The problem with this approach, as the late philosopher Jaegwon Kim and others have shown, is that a person can either be a materialist or believe that doxastic states are non-reductive, but they cannot believe both. Kim uses a simple diagram to show the problem:
M causes M*
P causes P*
In this diagram, P is a physical event (such as a particular arrangement of neurons in the brain) that causes another physical event, P*. M is a non-physical mental event (such as a thought) that causes M*, another non-physical mental event.
A Teed Rockwell explains, Kim’s argument is that under materialism the top layer (M causes M*) does no real work. P can cause P* all by itself, with no help from M. There is no coherent way in which M can cause M* without P’s help, or without causing P*. If everything is physical then there is no reason mental states are needed to explain physical states.
One last option yet remains for the materialist. They can adopt reductionism, which says that physical events are identical with mental events. Unfortunately for them, this leads to two equally strange conclusions.
If mental states (such as thoughts) are nothing more than physical states (such as clumps of neurons firing in the brain) then mental states are controlled by the same natural laws that apply to physical entities. That would mean that all human behavior would be directly caused by and contained within the laws relating to chemistry and physics. Not only would we not possess free will, we could not claim to control any action. We would be so biologically determined that we could not be considered morally responsible for any of our actions, whether good, bad, or indifferent. Every aspect of our behavior would be nothing more than physical reactions to physical stimuli produced by our physical environment.
Within such a context, ethics is meaningless. Indeed, all behavior is meaningless since there is no meaning and no way for any human action to be different from what happened.

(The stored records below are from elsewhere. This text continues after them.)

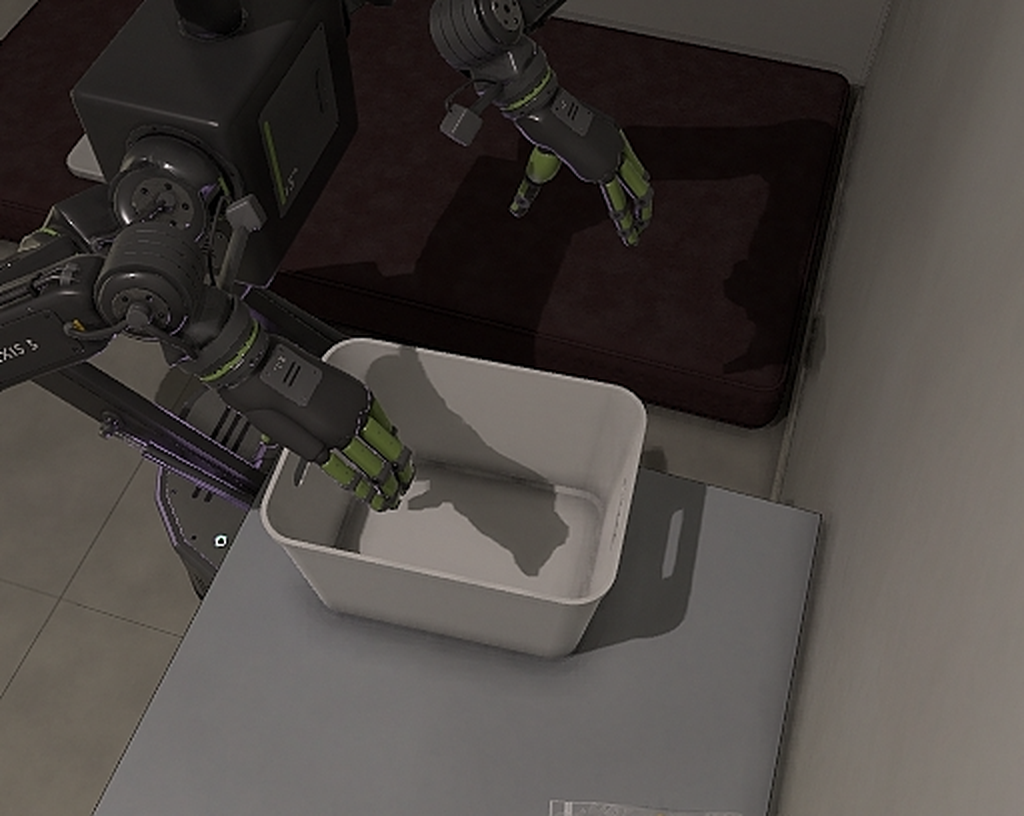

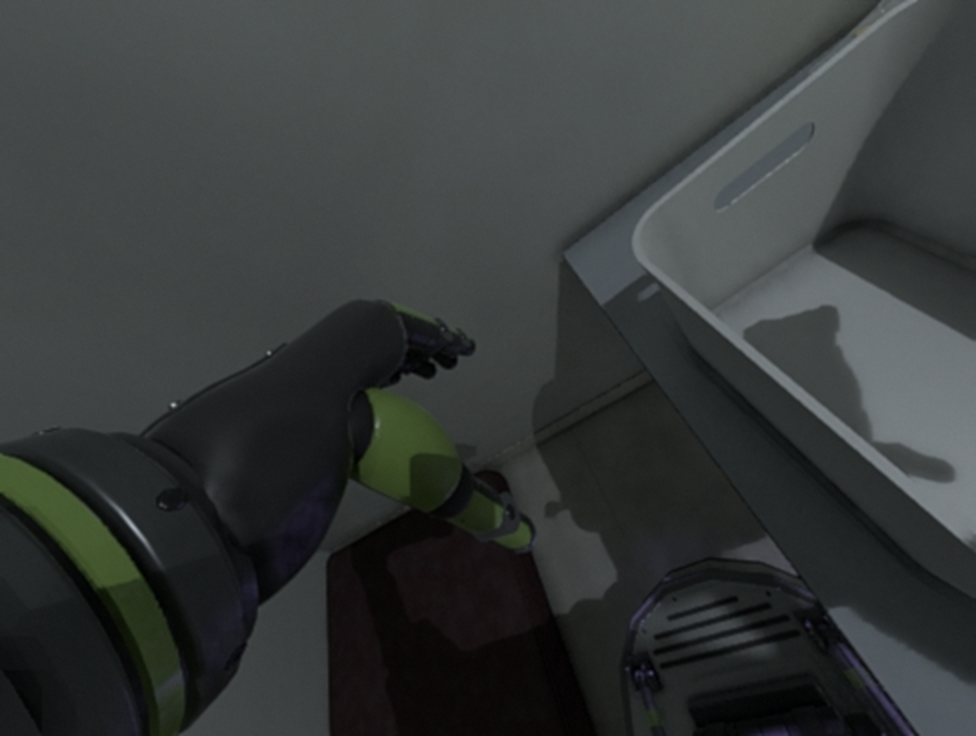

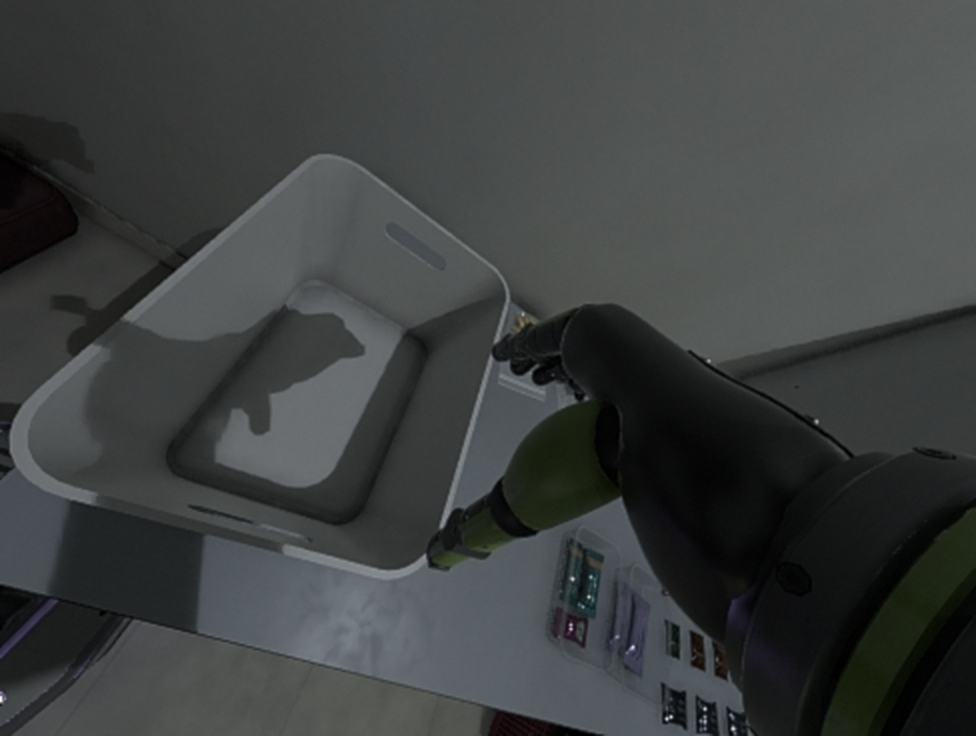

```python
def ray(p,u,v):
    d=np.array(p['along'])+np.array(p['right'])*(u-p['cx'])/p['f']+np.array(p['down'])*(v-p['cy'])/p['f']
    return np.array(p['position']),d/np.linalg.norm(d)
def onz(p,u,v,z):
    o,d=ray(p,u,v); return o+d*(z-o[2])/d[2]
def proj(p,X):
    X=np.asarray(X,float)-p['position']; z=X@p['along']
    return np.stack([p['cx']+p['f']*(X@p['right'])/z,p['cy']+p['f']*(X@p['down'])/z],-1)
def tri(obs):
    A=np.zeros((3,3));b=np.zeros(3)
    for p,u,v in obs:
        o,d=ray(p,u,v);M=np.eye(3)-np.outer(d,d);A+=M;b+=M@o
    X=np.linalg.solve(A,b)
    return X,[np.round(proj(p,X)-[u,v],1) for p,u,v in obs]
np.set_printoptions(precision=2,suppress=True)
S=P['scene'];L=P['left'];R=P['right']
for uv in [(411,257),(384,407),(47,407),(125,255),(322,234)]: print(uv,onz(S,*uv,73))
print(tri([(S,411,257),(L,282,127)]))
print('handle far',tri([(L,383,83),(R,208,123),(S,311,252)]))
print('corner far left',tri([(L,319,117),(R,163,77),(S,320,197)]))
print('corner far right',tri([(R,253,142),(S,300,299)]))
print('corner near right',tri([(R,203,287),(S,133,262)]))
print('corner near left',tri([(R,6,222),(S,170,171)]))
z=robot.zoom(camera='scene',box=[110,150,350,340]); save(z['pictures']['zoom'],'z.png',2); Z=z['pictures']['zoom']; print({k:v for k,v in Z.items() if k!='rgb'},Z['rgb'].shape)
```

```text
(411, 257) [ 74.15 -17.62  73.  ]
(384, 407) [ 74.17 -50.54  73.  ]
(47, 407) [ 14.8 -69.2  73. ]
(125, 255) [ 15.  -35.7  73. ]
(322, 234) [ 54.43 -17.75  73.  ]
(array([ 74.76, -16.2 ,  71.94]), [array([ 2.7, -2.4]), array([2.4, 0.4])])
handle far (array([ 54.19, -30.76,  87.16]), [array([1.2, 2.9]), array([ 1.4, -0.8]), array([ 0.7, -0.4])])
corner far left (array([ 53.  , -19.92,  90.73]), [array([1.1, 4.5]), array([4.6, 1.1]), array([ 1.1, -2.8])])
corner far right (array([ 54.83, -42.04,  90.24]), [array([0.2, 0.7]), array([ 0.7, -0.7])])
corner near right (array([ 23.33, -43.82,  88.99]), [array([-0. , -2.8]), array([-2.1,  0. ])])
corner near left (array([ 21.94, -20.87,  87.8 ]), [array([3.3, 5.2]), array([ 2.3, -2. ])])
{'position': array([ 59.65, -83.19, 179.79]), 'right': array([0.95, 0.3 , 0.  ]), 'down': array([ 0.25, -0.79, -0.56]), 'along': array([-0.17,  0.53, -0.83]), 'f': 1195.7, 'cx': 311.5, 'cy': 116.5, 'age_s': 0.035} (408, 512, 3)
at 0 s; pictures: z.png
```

Of course, no person can function for more than 20 minutes, much less their whole life, acting as if what they do was neither caused by their mental states and was solely the result of physical stimuli over which they have no control. Yet those who embrace materialist-based worldviews must live as if materialism is not true. They must act as if their thoughts are real, that beliefs and ideas exist, and that they are able to choose at least some of their actions. That is why worldviews based on materialism are the most unlivable.

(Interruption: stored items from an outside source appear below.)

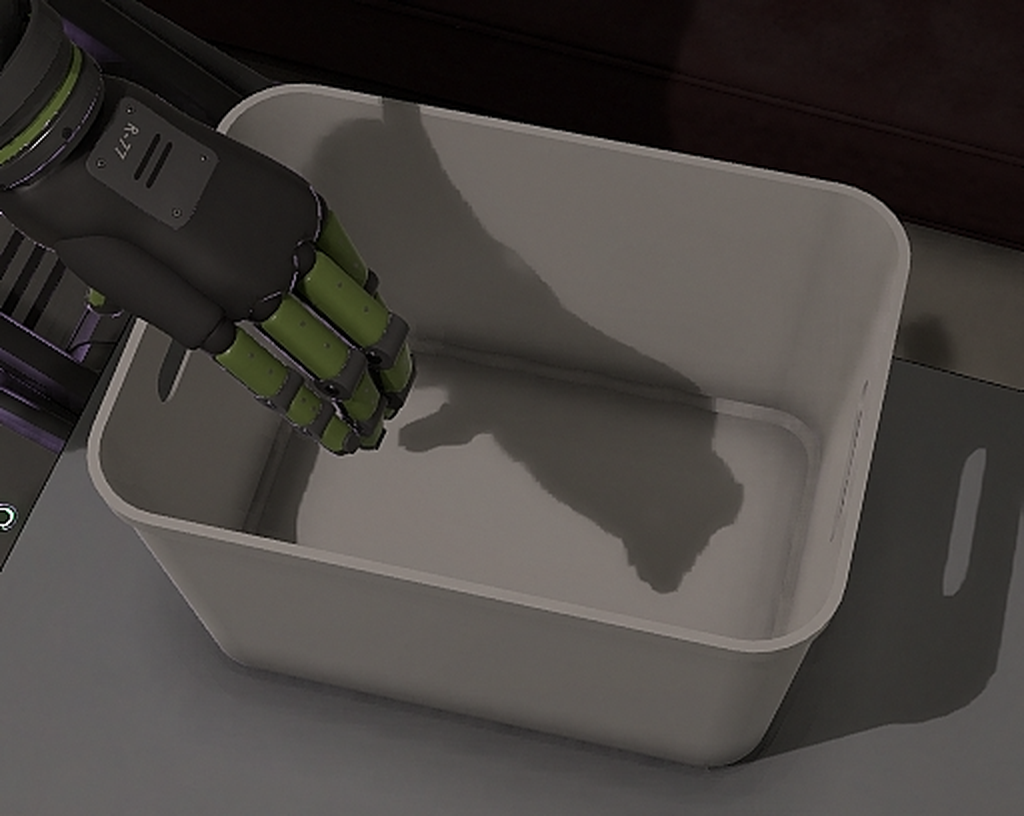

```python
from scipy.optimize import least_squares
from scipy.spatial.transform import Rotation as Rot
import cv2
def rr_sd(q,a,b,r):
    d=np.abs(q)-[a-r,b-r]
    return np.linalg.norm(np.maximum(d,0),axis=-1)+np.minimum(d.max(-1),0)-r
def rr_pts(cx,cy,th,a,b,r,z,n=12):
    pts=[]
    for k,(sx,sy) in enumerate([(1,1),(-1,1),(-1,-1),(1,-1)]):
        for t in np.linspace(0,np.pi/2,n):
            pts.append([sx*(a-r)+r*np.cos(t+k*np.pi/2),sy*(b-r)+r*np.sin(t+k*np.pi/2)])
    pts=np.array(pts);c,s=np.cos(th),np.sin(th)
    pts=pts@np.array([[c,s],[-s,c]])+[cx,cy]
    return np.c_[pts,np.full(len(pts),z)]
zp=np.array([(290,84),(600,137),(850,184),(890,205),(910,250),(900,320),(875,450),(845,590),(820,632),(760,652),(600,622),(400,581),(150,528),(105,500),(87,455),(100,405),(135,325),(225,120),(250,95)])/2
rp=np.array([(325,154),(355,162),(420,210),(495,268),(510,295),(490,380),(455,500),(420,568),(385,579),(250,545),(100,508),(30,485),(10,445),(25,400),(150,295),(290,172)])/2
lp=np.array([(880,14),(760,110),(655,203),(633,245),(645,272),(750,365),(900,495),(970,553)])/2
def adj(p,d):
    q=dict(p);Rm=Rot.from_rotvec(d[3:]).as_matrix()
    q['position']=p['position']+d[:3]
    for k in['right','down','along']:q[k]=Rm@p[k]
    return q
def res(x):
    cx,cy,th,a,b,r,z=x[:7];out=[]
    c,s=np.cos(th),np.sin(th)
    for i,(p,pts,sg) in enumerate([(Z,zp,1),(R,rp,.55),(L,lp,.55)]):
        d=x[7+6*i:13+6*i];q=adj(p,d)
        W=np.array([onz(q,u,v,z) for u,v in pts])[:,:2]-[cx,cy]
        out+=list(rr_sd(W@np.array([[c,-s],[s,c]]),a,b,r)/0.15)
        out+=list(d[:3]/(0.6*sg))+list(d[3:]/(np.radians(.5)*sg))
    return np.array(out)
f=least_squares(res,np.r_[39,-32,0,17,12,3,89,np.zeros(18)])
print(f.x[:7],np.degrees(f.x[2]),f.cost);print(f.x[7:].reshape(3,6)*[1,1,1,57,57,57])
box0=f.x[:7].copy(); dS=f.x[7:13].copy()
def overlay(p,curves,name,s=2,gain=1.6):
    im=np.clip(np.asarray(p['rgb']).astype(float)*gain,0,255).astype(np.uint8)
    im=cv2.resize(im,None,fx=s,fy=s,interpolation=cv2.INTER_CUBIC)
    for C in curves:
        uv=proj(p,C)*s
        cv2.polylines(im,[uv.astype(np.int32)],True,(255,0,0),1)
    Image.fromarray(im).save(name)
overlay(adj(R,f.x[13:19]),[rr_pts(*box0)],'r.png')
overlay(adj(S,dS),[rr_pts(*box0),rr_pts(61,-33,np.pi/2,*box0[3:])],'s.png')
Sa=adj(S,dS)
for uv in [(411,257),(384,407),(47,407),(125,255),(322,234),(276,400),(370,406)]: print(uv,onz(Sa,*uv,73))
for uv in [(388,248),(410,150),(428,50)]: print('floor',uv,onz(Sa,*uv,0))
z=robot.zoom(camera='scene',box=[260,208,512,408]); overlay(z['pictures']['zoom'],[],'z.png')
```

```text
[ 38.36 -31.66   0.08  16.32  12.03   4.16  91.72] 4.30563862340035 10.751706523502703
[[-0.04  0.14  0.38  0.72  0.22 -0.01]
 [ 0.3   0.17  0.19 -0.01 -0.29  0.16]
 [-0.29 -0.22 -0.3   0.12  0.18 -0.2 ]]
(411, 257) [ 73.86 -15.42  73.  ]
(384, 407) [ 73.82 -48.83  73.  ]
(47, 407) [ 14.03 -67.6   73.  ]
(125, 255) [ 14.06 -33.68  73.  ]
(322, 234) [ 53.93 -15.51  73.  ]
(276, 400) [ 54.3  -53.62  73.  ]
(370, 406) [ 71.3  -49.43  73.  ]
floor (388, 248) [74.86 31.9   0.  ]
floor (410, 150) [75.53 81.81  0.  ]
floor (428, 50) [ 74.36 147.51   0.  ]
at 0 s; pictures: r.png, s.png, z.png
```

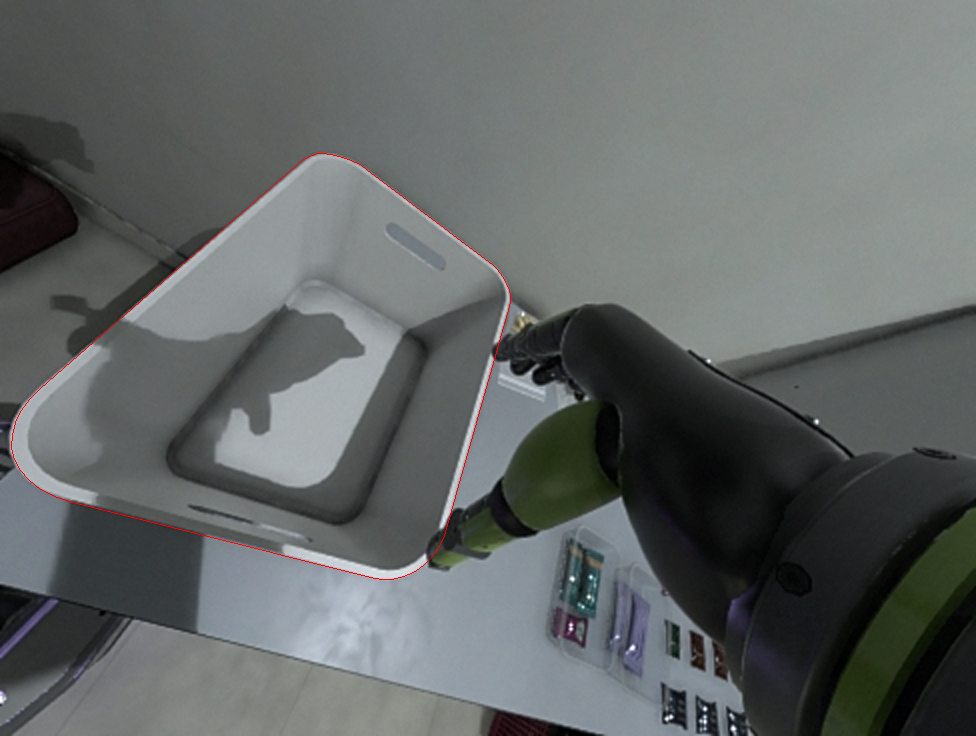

In the next article in this series, we’ll consider another non-Christian worldview and show why it should be abandoned as unaffirmable and unlivable.
Addendum:
There are numerous other problems with materialism, but there is one that is so bizarre that it’s worth pointing out.
If matter is all that exists, then all physical events—as well as mental events—are ultimately composed of physical matter. Doxastic states, if they are more than an illusion, must therefore be either matter or a property of matter. But of course all matter is of the same stuff—various types of particles that occupy physical space. Whether it is the material that comprises stones and plants or the human brain, it is ultimately the same.
Yet if doxastic states can be produced by matter, then matter can produce doxastic states in anything (or everything). If this is true it leads to a peculiar result. Mountains can have ‘beliefs’, car engines can feel ‘pain’, and rivers can have ‘memories.’ This is the view of panpsychism, the idea that mentality (doxastic states) is fundamental and ubiquitous in the natural world.